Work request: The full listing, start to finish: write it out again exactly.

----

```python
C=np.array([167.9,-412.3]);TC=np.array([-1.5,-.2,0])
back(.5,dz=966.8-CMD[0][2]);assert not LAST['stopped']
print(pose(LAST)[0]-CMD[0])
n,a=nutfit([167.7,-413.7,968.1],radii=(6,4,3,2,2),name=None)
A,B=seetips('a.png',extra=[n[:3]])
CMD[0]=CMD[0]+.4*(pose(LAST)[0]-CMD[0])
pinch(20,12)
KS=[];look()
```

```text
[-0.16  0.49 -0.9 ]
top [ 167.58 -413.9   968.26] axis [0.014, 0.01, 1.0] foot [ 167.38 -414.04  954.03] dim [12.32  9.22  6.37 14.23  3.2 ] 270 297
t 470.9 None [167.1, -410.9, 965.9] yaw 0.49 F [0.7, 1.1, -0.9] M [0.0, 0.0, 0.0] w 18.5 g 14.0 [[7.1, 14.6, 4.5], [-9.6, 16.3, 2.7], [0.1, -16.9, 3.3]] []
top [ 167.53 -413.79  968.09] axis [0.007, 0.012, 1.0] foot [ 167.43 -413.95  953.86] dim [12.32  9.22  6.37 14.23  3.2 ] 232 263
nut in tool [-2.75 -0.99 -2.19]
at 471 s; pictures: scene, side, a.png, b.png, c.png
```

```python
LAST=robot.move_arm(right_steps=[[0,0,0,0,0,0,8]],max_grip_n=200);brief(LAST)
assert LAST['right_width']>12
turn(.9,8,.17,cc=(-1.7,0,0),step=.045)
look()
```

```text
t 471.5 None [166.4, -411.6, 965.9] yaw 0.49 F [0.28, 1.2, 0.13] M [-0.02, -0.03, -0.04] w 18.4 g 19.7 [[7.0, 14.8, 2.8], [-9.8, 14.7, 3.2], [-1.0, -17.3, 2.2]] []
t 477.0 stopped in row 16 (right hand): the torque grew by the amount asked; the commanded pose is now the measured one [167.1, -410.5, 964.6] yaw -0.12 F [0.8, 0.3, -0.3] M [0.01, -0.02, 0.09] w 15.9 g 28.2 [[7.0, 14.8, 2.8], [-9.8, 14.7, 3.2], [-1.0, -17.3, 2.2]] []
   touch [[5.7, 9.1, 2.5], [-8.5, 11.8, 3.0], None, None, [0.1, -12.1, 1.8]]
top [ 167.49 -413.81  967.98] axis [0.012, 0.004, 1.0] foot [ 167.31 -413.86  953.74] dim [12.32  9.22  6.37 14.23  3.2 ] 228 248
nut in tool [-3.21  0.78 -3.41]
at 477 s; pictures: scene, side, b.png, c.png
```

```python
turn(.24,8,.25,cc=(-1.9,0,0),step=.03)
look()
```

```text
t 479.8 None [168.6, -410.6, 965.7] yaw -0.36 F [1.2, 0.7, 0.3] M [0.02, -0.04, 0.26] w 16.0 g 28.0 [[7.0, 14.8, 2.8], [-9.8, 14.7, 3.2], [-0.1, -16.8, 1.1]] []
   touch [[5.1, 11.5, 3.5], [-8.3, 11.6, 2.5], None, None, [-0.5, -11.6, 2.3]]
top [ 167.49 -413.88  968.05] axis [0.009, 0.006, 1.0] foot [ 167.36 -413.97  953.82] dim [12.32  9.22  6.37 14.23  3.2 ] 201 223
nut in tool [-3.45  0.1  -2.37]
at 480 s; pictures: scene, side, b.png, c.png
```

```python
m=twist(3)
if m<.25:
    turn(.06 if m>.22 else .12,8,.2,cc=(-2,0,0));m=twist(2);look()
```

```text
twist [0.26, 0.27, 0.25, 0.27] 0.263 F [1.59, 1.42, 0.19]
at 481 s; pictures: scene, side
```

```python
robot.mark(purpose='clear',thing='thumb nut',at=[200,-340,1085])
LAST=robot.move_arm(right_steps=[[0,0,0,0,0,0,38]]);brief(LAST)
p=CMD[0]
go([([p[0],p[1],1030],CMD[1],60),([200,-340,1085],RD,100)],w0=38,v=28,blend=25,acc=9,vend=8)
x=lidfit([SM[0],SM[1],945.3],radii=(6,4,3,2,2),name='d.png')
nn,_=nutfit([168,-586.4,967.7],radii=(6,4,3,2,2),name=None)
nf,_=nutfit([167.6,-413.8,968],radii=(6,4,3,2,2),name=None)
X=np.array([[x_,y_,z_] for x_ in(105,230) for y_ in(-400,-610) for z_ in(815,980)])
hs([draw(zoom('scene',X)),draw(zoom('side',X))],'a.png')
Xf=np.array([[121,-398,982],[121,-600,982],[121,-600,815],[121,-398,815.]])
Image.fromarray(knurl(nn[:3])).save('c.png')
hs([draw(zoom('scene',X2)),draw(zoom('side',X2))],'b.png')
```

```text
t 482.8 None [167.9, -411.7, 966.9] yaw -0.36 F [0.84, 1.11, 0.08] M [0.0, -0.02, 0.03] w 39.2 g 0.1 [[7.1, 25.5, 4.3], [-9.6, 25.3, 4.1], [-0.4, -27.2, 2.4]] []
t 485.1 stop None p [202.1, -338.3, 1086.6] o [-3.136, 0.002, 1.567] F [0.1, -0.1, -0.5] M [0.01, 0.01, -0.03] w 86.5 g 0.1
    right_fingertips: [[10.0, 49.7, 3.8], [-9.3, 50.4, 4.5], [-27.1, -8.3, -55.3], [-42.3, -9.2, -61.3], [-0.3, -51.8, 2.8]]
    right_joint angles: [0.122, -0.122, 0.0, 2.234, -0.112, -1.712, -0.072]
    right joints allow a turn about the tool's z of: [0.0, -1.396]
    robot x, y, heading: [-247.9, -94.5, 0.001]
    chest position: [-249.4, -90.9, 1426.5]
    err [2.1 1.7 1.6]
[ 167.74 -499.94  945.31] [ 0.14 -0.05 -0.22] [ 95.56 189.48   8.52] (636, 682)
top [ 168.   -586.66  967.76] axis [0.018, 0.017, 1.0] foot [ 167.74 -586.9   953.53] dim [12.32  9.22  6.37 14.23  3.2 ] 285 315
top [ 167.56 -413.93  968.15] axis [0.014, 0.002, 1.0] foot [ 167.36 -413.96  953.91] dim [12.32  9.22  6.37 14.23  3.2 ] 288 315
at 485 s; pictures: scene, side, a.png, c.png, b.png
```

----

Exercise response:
```python
C=np.array([167.9,-412.3]);TC=np.array([-1.5,-.2,0])
back(.5,dz=966.8-CMD[0][2]);assert not LAST['stopped']
print(pose(LAST)[0]-CMD[0])
n,a=nutfit([167.7,-413.7,968.1],radii=(6,4,3,2,2),name=None)
A,B=seetips('a.png',extra=[n[:3]])
CMD[0]=CMD[0]+.4*(pose(LAST)[0]-CMD[0])
pinch(20,12)
KS=[];look()
```

```text
[-0.16  0.49 -0.9 ]
top [ 167.58 -413.9   968.26] axis [0.014, 0.01, 1.0] foot [ 167.38 -414.04  954.03] dim [12.32  9.22  6.37 14.23  3.2 ] 270 297
t 470.9 None [167.1, -410.9, 965.9] yaw 0.49 F [0.7, 1.1, -0.9] M [0.0, 0.0, 0.0] w 18.5 g 14.0 [[7.1, 14.6, 4.5], [-9.6, 16.3, 2.7], [0.1, -16.9, 3.3]] []
top [ 167.53 -413.79  968.09] axis [0.007, 0.012, 1.0] foot [ 167.43 -413.95  953.86] dim [12.32  9.22  6.37 14.23  3.2 ] 232 263
nut in tool [-2.75 -0.99 -2.19]
at 471 s; pictures: scene, side, a.png, b.png, c.png
```

```python
LAST=robot.move_arm(right_steps=[[0,0,0,0,0,0,8]],max_grip_n=200);brief(LAST)
assert LAST['right_width']>12
turn(.9,8,.17,cc=(-1.7,0,0),step=.045)
look()
```

```text
t 471.5 None [166.4, -411.6, 965.9] yaw 0.49 F [0.28, 1.2, 0.13] M [-0.02, -0.03, -0.04] w 18.4 g 19.7 [[7.0, 14.8, 2.8], [-9.8, 14.7, 3.2], [-1.0, -17.3, 2.2]] []
t 477.0 stopped in row 16 (right hand): the torque grew by the amount asked; the commanded pose is now the measured one [167.1, -410.5, 964.6] yaw -0.12 F [0.8, 0.3, -0.3] M [0.01, -0.02, 0.09] w 15.9 g 28.2 [[7.0, 14.8, 2.8], [-9.8, 14.7, 3.2], [-1.0, -17.3, 2.2]] []
   touch [[5.7, 9.1, 2.5], [-8.5, 11.8, 3.0], None, None, [0.1, -12.1, 1.8]]
top [ 167.49 -413.81  967.98] axis [0.012, 0.004, 1.0] foot [ 167.31 -413.86  953.74] dim [12.32  9.22  6.37 14.23  3.2 ] 228 248
nut in tool [-3.21  0.78 -3.41]
at 477 s; pictures: scene, side, b.png, c.png
```

```python
turn(.24,8,.25,cc=(-1.9,0,0),step=.03)
look()
```

```text
t 479.8 None [168.6, -410.6, 965.7] yaw -0.36 F [1.2, 0.7, 0.3] M [0.02, -0.04, 0.26] w 16.0 g 28.0 [[7.0, 14.8, 2.8], [-9.8, 14.7, 3.2], [-0.1, -16.8, 1.1]] []
   touch [[5.1, 11.5, 3.5], [-8.3, 11.6, 2.5], None, None, [-0.5, -11.6, 2.3]]
top [ 167.49 -413.88  968.05] axis [0.009, 0.006, 1.0] foot [ 167.36 -413.97  953.82] dim [12.32  9.22  6.37 14.23  3.2 ] 201 223
nut in tool [-3.45  0.1  -2.37]
at 480 s; pictures: scene, side, b.png, c.png
```

```python
m=twist(3)
if m<.25:
    turn(.06 if m>.22 else .12,8,.2,cc=(-2,0,0));m=twist(2);look()
```

```text
twist [0.26, 0.27, 0.25, 0.27] 0.263 F [1.59, 1.42, 0.19]
at 481 s; pictures: scene, side
```

```python
robot.mark(purpose='clear',thing='thumb nut',at=[200,-340,1085])
LAST=robot.move_arm(right_steps=[[0,0,0,0,0,0,38]]);brief(LAST)
p=CMD[0]
go([([p[0],p[1],1030],CMD[1],60),([200,-340,1085],RD,100)],w0=38,v=28,blend=25,acc=9,vend=8)
x=lidfit([SM[0],SM[1],945.3],radii=(6,4,3,2,2),name='d.png')
nn,_=nutfit([168,-586.4,967.7],radii=(6,4,3,2,2),name=None)
nf,_=nutfit([167.6,-413.8,968],radii=(6,4,3,2,2),name=None)
X=np.array([[x_,y_,z_] for x_ in(105,230) for y_ in(-400,-610) for z_ in(815,980)])
hs([draw(zoom('scene',X)),draw(zoom('side',X))],'a.png')
Xf=np.array([[121,-398,982],[121,-600,982],[121,-600,815],[121,-398,815.]])
Image.fromarray(knurl(nn[:3])).save('c.png')
hs([draw(zoom('scene',X2)),draw(zoom('side',X2))],'b.png')
```

```text
t 482.8 None [167.9, -411.7, 966.9] yaw -0.36 F [0.84, 1.11, 0.08] M [0.0, -0.02, 0.03] w 39.2 g 0.1 [[7.1, 25.5, 4.3], [-9.6, 25.3, 4.1], [-0.4, -27.2, 2.4]] []
t 485.1 stop None p [202.1, -338.3, 1086.6] o [-3.136, 0.002, 1.567] F [0.1, -0.1, -0.5] M [0.01, 0.01, -0.03] w 86.5 g 0.1
    right_fingertips: [[10.0, 49.7, 3.8], [-9.3, 50.4, 4.5], [-27.1, -8.3, -55.3], [-42.3, -9.2, -61.3], [-0.3, -51.8, 2.8]]
    right_joint angles: [0.122, -0.122, 0.0, 2.234, -0.112, -1.712, -0.072]
    right joints allow a turn about the tool's z of: [0.0, -1.396]
    robot x, y, heading: [-247.9, -94.5, 0.001]
    chest position: [-249.4, -90.9, 1426.5]
    err [2.1 1.7 1.6]
[ 167.74 -499.94  945.31] [ 0.14 -0.05 -0.22] [ 95.56 189.48   8.52] (636, 682)
top [ 168.   -586.66  967.76] axis [0.018, 0.017, 1.0] foot [ 167.74 -586.9   953.53] dim [12.32  9.22  6.37 14.23  3.2 ] 285 315
top [ 167.56 -413.93  968.15] axis [0.014, 0.002, 1.0] foot [ 167.36 -413.96  953.91] dim [12.32  9.22  6.37 14.23  3.2 ] 288 315
at 485 s; pictures: scene, side, a.png, c.png, b.png
```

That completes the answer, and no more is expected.